Thursday, both happened to be here at the same time. I introduced them: Oh, right, you're both here. This is the guy with the restaurant. This is the guy who thinks you should post your wine list. Then I got out of the way. What followed was the biggest wine-nerd conversation ever to grace this space in my tenure and it was great!
I love it when winos diss other winos. It's funny. One guy here makes fun of a co-worker who also cellars here. "He's into the big label stuff," he scoffs. Like that. Funny.
So these guys got into the whole of it, the politics of wine lists, the politics of wineries who will only sell through restaurants versus retail, how some restaurants shut out others from carrying certain wines, etc. It somehow wove into things like Kermit Lynch versus the grey market. For a novice it was a really interesting conversation to be privy to. Dean has spent a good part of the week attempting to make me less ignorant about all things wine, and I appreciate his effort.

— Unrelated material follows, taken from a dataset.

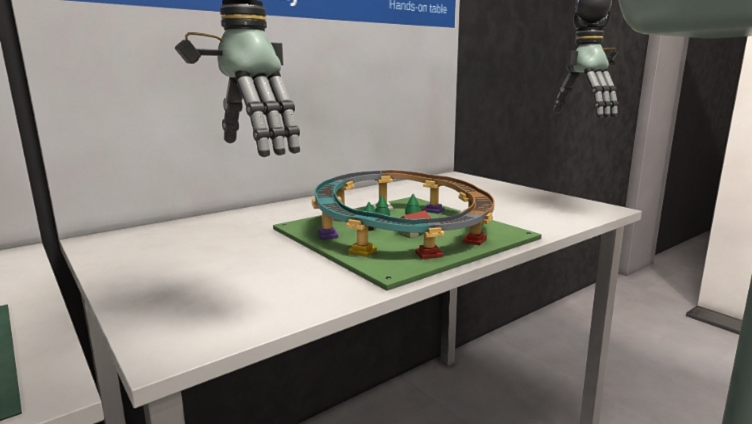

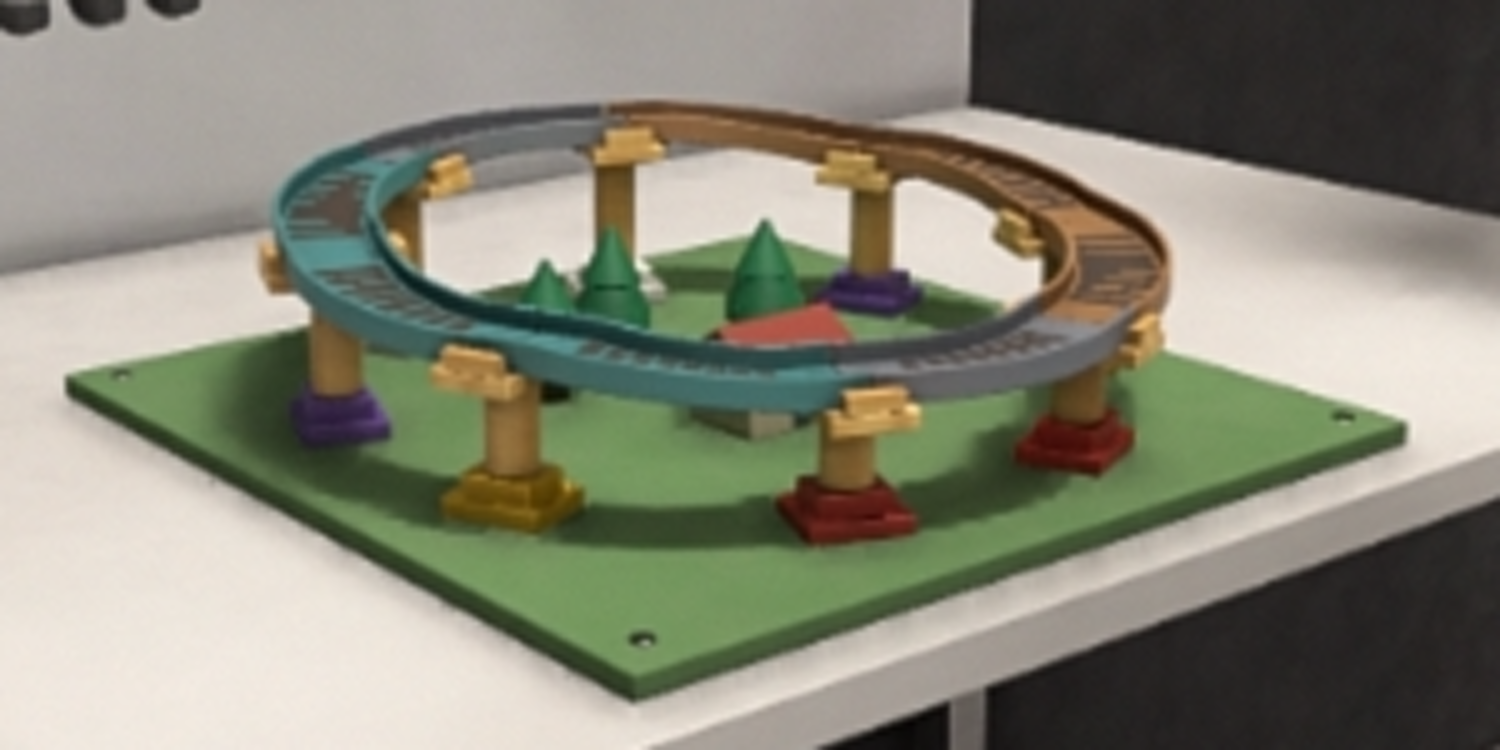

So, now that Dean scoped me out for a week and gave me the Dean Seal of Approval, he left me with a key to his locker. Though not quite the best new sommelier award from Wine and Spirits Magazine, I'll take it: now he knows it's a good situation for him to ship stuff here if he wants, and equally I can ship stuff to him. While I myself don't have a shipping license, Red Carpet up the street there does, so I can take it there.